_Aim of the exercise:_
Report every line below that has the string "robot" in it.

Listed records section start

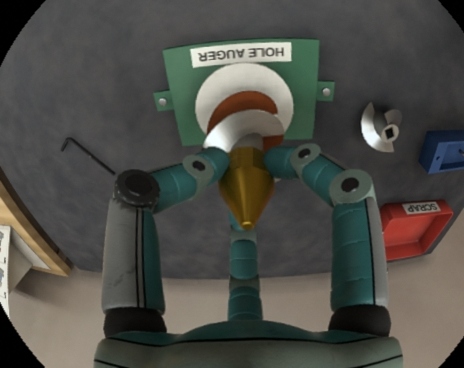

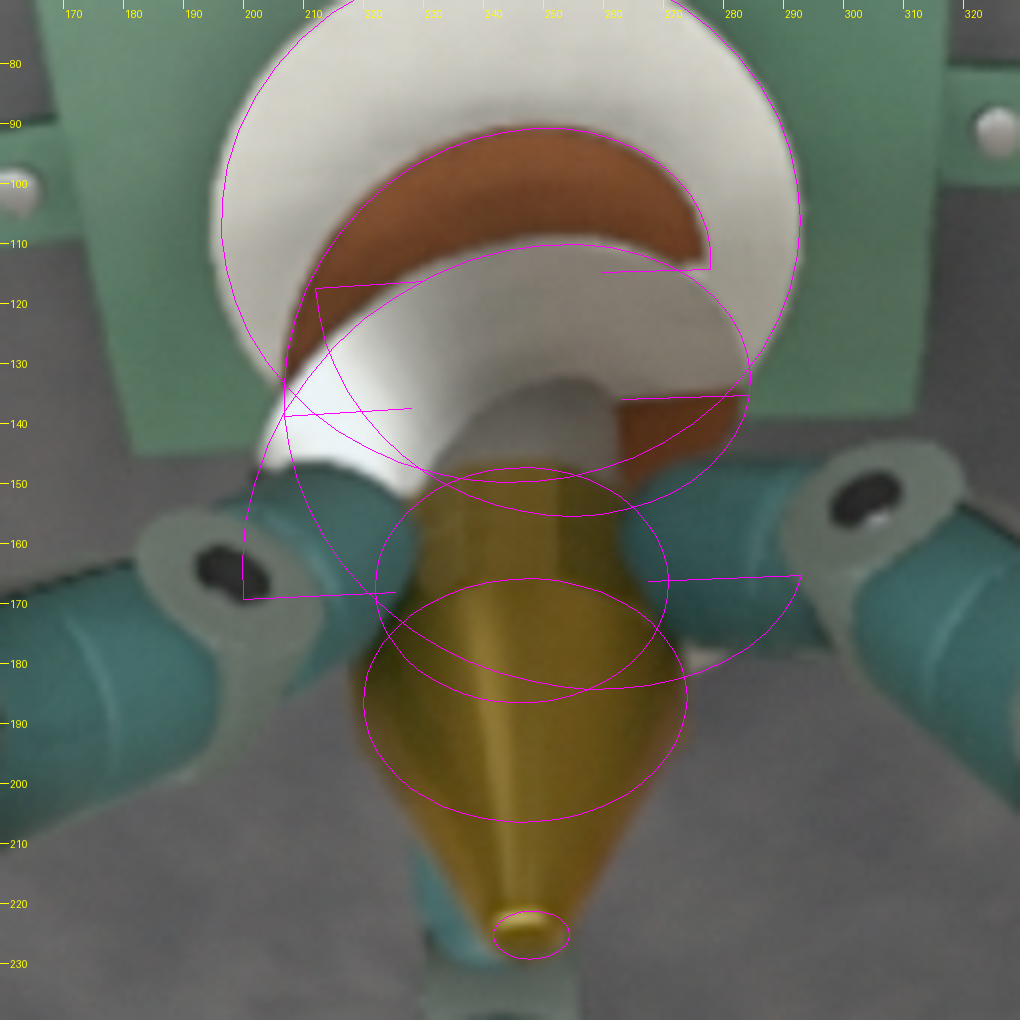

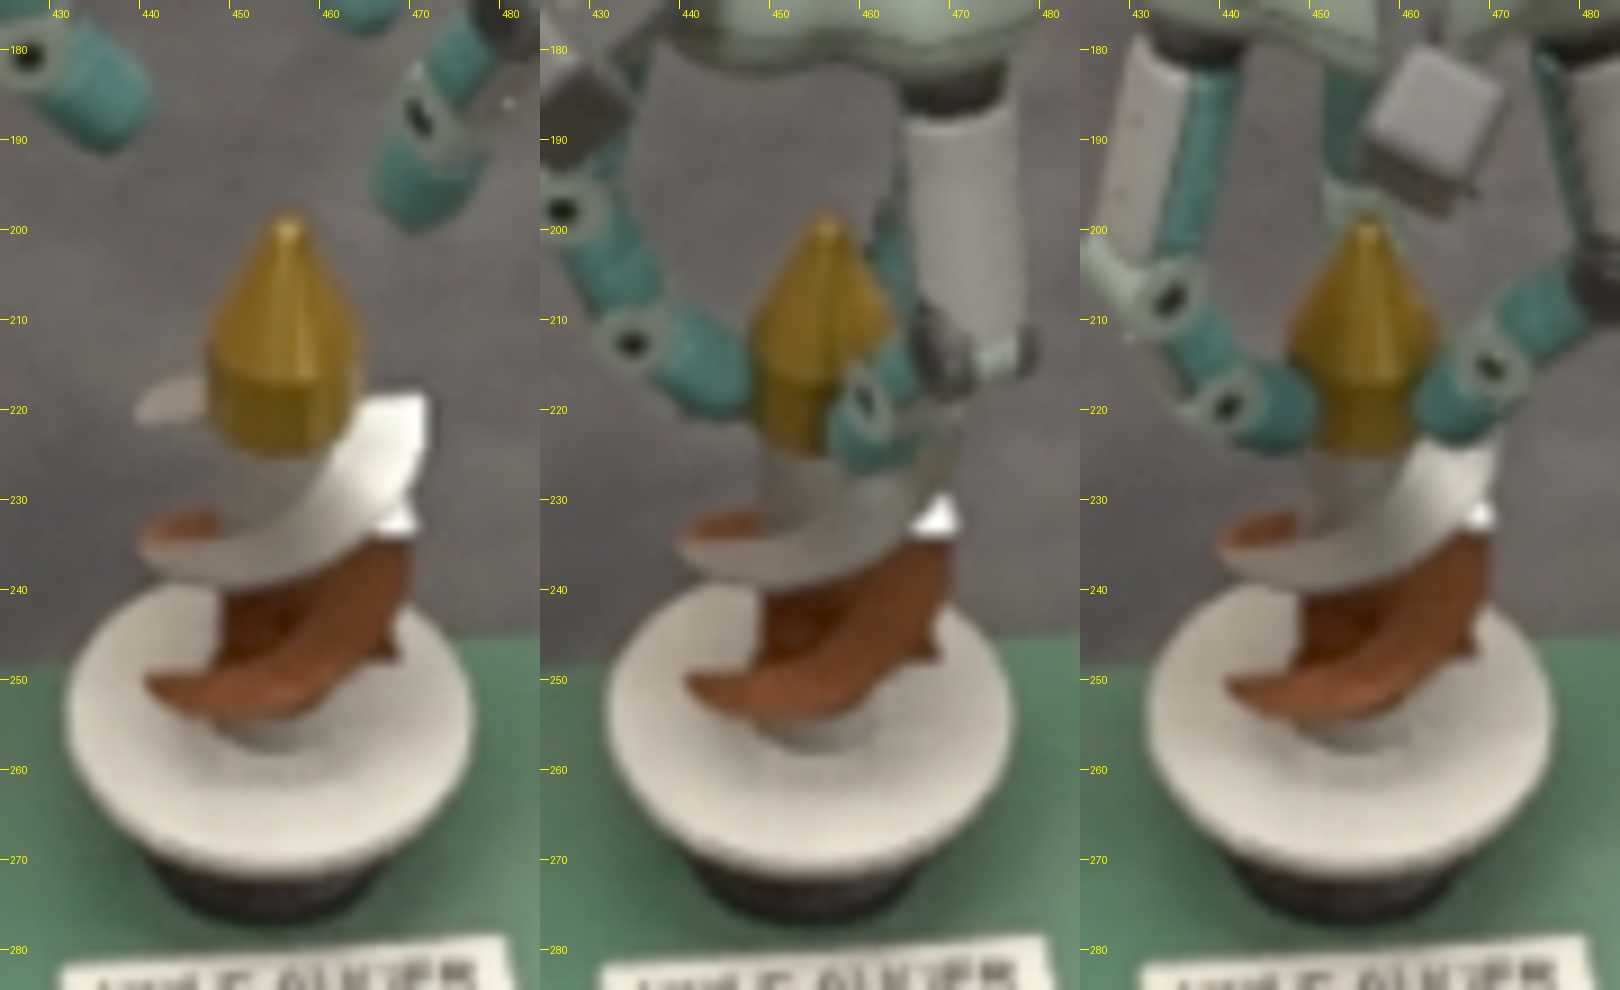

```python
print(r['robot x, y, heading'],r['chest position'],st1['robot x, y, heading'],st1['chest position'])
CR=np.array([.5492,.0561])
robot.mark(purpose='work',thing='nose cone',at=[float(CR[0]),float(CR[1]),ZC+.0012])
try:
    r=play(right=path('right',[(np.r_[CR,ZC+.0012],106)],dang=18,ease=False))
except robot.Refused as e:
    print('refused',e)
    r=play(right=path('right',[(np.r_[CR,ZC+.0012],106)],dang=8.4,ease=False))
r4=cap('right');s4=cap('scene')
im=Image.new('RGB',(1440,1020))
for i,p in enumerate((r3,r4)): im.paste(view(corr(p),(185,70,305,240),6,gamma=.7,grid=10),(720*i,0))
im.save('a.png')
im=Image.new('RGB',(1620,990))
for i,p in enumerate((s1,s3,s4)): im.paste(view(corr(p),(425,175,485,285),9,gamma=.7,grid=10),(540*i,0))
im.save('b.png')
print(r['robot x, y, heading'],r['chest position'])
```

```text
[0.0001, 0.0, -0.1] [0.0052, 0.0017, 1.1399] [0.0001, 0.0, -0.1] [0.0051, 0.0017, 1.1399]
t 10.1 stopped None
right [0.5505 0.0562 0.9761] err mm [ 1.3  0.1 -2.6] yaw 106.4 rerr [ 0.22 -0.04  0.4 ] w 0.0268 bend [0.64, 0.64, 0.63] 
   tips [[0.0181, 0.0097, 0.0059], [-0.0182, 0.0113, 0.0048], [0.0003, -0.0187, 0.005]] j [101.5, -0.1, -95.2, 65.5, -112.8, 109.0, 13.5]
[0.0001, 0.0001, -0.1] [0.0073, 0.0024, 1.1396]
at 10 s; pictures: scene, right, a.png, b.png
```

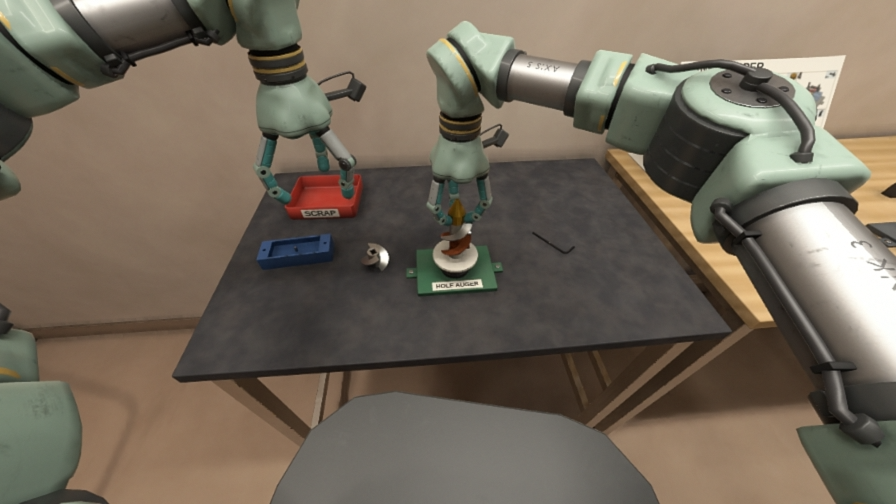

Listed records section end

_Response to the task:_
print(r['robot x, y, heading'],r['chest position'],st1['robot x, y, heading'],st1['chest position'])
robot.mark(purpose='work',thing='nose cone',at=[float(CR[0]),float(CR[1]),ZC+.0012])
except robot.Refused as e:
print(r['robot x, y, heading'],r['chest position'])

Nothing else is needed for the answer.